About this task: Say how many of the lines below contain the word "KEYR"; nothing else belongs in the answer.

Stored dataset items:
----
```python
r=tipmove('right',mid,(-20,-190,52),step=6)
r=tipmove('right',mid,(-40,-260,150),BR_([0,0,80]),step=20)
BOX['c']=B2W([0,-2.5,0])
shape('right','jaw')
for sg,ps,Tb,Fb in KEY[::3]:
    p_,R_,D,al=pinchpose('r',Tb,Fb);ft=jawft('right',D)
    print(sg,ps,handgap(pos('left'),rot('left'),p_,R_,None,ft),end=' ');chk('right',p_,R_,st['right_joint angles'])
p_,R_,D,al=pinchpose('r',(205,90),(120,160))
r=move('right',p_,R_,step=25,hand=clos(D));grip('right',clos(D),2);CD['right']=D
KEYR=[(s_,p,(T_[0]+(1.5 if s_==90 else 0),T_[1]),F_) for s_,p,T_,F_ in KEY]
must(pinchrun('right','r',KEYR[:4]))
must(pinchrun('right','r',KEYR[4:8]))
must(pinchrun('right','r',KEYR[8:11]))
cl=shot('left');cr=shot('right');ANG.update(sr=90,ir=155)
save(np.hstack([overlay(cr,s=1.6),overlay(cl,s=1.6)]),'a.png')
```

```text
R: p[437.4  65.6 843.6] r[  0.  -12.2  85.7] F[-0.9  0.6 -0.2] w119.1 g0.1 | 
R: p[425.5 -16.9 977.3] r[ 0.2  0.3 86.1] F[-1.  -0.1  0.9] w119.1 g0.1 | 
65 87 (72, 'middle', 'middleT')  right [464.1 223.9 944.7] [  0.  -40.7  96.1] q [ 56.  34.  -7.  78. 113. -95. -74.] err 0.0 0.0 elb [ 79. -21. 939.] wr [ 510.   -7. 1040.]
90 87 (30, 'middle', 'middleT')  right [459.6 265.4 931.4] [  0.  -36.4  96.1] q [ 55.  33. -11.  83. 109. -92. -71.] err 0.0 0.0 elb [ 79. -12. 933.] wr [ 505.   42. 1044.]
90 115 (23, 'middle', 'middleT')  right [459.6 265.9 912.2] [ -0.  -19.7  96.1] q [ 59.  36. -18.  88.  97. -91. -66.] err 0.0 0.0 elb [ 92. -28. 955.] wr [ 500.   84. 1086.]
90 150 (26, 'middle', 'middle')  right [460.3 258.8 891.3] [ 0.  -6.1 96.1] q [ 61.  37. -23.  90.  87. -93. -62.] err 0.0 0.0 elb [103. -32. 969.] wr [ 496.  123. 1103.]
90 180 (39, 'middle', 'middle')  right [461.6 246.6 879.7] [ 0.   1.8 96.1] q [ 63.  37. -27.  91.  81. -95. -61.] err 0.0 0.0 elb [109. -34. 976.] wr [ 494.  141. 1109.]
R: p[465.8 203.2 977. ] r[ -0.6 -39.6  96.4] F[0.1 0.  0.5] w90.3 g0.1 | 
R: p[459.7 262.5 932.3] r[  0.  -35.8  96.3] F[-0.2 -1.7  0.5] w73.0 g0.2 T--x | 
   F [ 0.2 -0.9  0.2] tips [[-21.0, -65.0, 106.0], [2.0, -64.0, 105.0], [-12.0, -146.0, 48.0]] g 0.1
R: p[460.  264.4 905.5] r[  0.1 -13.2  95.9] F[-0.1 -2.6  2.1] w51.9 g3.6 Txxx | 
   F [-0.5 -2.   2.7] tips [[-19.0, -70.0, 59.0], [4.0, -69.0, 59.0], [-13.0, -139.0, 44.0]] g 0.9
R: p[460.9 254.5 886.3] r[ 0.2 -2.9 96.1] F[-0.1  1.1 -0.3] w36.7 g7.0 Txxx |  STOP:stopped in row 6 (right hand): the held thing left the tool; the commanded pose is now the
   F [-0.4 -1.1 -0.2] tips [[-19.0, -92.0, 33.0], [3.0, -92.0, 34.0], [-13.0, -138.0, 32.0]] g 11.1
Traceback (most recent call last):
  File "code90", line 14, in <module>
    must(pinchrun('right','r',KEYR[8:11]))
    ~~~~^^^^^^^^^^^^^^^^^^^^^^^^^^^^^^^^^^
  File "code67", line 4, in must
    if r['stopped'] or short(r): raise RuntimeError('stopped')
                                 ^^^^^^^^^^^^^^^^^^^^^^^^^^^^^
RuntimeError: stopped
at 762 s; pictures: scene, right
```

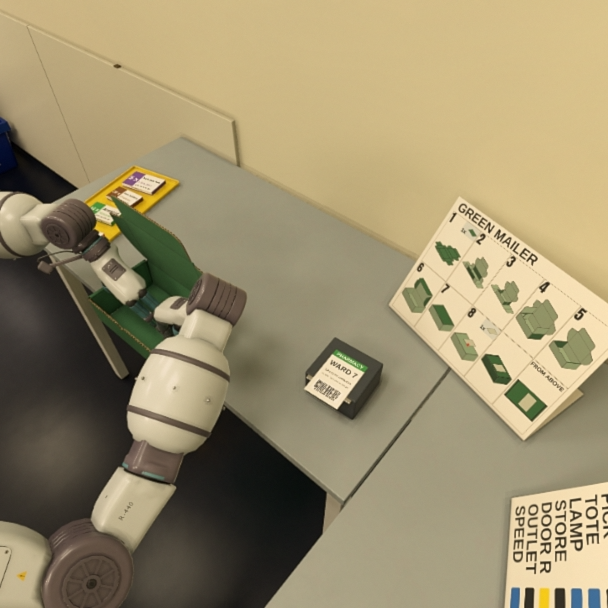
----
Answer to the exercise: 5